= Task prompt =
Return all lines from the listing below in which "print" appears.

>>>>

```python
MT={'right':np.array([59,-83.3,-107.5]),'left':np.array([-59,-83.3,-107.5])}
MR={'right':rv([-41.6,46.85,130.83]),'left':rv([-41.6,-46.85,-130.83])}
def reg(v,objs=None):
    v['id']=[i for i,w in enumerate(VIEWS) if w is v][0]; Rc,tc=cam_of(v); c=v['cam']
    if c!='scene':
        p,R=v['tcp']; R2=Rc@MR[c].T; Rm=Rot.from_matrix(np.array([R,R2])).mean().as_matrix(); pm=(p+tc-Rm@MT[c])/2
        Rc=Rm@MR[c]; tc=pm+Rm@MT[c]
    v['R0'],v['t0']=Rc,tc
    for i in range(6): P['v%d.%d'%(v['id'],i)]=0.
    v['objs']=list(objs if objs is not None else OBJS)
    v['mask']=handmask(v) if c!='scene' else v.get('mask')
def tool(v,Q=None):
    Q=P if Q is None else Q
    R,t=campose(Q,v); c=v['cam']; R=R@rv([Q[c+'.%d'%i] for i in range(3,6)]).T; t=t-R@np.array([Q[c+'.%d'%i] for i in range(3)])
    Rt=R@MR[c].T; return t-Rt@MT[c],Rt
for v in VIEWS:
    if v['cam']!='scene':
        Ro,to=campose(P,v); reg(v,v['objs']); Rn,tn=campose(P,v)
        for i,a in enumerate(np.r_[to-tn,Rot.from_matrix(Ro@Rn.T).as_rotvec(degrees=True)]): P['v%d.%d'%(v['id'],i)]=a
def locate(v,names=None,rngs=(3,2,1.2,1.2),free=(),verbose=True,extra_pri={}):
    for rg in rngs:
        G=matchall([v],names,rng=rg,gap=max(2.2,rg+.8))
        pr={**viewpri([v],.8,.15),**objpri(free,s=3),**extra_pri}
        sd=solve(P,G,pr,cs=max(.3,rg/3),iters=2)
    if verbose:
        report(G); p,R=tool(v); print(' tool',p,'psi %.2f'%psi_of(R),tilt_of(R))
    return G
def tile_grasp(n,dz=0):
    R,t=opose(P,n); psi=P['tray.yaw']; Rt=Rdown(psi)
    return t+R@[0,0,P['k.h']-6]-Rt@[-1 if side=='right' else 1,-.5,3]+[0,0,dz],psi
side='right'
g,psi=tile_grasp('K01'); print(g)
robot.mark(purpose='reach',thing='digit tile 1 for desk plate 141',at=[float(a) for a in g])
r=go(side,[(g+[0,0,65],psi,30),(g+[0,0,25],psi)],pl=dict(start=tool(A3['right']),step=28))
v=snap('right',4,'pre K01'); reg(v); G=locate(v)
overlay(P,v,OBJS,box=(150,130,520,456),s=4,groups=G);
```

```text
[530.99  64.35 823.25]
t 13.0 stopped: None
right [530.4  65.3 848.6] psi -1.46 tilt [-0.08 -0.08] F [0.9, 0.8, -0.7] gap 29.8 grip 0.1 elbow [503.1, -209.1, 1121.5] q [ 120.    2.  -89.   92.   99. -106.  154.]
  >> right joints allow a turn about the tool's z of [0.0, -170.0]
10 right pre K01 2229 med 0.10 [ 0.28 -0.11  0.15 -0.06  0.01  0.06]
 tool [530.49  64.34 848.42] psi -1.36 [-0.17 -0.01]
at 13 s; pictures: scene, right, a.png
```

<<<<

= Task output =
        report(G); p,R=tool(v); print(' tool',p,'psi %.2f'%psi_of(R),tilt_of(R))
g,psi=tile_grasp('K01'); print(g)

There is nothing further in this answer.